Erich Fromm describes two branches of religion – the authoritarian and humanistic religion. The authoritarian religion describes an unseen higher being, controlling the life and destiny of humankind. “What makes it so is the idea that this power, because of the control it exercises, is entitled to ‘obedience, reverence, and worship,’” Fromm said. “The essential element in authoritarian religion and in the authoritarian religious experience is the surrender to a power transcending man. The main virtue of this type of religion is obedience; its cardinal sin is disobedience.” According to Fromm, an individual who follows an authoritarian religion is a helpless and insignificant figure. They have given up their independence, not able to think for one’s self. They are eventually a marionette in strings, being controlled by a strong, unseen force – their God. “In an authoritarian religion, God is a symbol of power and force,” Fromm argues. “He is supreme because He has supreme power, and man in juxtaposition is utterly powerless.”
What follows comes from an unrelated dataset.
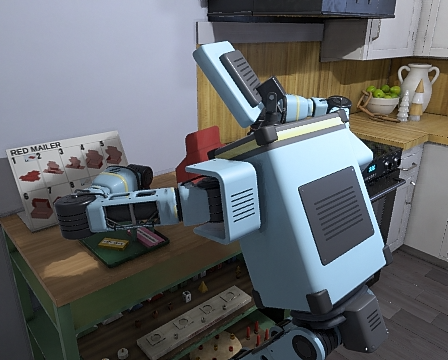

The humanistic religion plays the opposite of authoritarian religion. While authoritarian religion restricts its followers from questioning their faith, the humanistic religion welcomes discussions to understanding one’s faith. Instead of religion owning its followers, the humanistic religion describes a religion where followers own their faith. “Humanistic religion is centered around man and his strength,” Fromm explains. “Man must develop his power of reason in order to understand himself, his relationship of his fellow men and his position in the universe. Man’s aim in humanistic religion is to achieve the greatest strength, not the greatest powerlessness; virtue is self-realization, not obedience.” If a humanistic religion displays the ideal religion, then why does it not play a major role in everyone’s life? Fromm answers that throughout time, humankind has lost touch in what a religion should be.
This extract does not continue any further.